Opening: on Friday, February 7, 2025, 6 pm - 8 pm

Sabine Sameith will introduce the exhibition.

It is with great pleasure that Galerie Karsten Greve announces the exhibition Wols. Ewald Rathke Collection. The exhibition shows 15 works from the recently acquired collection of the Frankfurt art historian and art dealer and thus honors Ewald Rathke's extraordinary contribution to Wols' oeuvre. Presented together for the first time, the works on paper, executed in ink and watercolor, illustrate the epochal significance of his artistic work up to around 1945.
Ewald Rathke (1926-2024) was an art historian with a doctorate in modern art with a focus on hand drawings, watercolors and graphic art; his dissertation entitled ''Bildnistypen bei Frans Hals'' [“Types of Portraits in the Work of Frans Hals”].

From 1959 to 1961, he co-managed the Kunstverein für die Rheinlande und Westfalen in Düsseldorf together with Karl-Heinz Hering. In 1961, Ewald Rathke was appointed director of the Frankfurter Kunstverein, where he organized exhibitions on Edvard Munch, Amedeo Modigliani and Vincent Van Gogh, among others.
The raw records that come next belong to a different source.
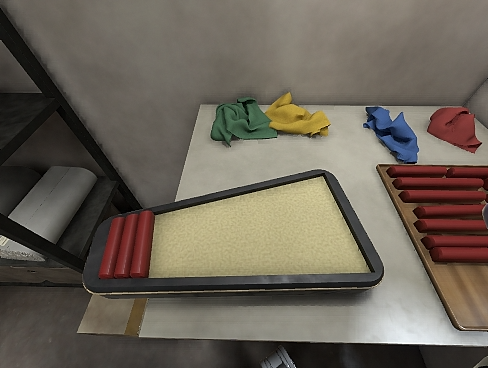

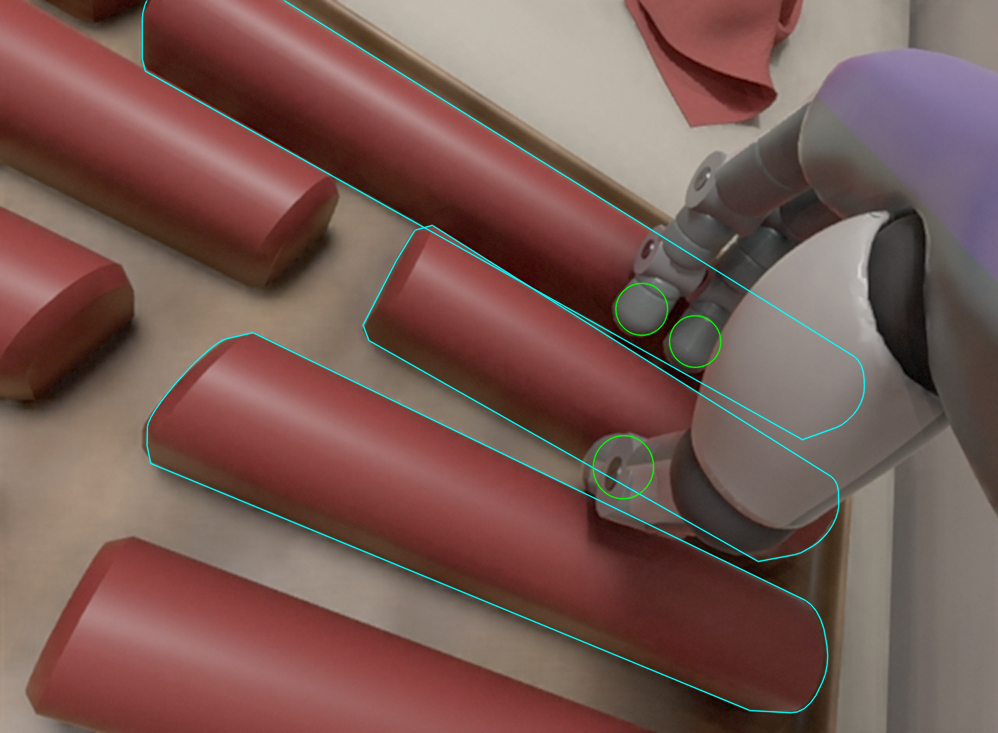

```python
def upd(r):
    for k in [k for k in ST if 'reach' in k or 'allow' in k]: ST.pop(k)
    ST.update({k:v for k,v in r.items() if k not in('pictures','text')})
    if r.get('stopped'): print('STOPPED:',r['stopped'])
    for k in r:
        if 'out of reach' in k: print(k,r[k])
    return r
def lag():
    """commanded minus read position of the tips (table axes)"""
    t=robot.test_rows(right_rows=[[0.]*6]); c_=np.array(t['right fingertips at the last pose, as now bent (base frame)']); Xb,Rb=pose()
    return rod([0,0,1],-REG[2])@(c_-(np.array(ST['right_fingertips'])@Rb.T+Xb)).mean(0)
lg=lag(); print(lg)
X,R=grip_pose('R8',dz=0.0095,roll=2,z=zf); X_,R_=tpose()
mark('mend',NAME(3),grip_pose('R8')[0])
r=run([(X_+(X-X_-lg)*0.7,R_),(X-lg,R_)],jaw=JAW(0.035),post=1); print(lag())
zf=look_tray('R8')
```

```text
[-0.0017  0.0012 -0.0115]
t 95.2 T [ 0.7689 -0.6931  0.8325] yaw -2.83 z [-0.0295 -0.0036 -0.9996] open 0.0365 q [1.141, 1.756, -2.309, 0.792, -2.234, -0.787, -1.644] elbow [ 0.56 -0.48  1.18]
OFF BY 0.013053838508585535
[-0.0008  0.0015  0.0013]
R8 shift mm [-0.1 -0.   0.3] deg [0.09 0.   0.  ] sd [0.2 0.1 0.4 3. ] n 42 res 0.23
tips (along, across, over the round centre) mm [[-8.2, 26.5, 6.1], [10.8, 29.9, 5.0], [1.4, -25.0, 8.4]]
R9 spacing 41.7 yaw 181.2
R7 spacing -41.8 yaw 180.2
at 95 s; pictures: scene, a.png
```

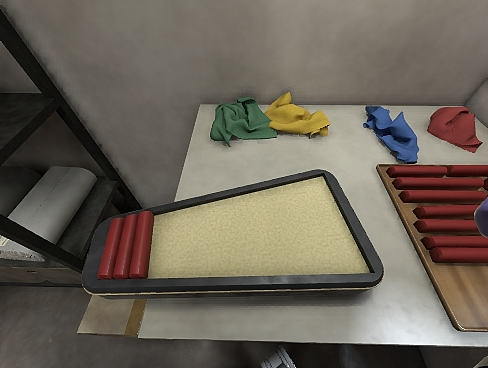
From today's perspective, the groundbreaking exhibition Wols. Paintings, Watercolors, Drawings, Photos at the Frankfurter Kunstverein in 1966 and the important documentary catalogue are due to Rathke's leadership. In 1970, he opened the Ewald Rathke art dealership in Frankfurt and established himself as a leading specialist for Wols' oeuvre, whereby his expertise in the authentication and evaluation of the artist's works is still decisive today.

The 15 works from the Ewald Rathke Collection span the politically and socially turbulent years 1939-1945. The watercolor Untitled (Surrealist Composition) (c. 1939/40) shows a composition of geometric and organic forms.

The pastel shades of pink, light blue and orange-red evoke the light and landscape of the Mediterranean. The work was created during Wols' internment in various civilian camps in the south of France.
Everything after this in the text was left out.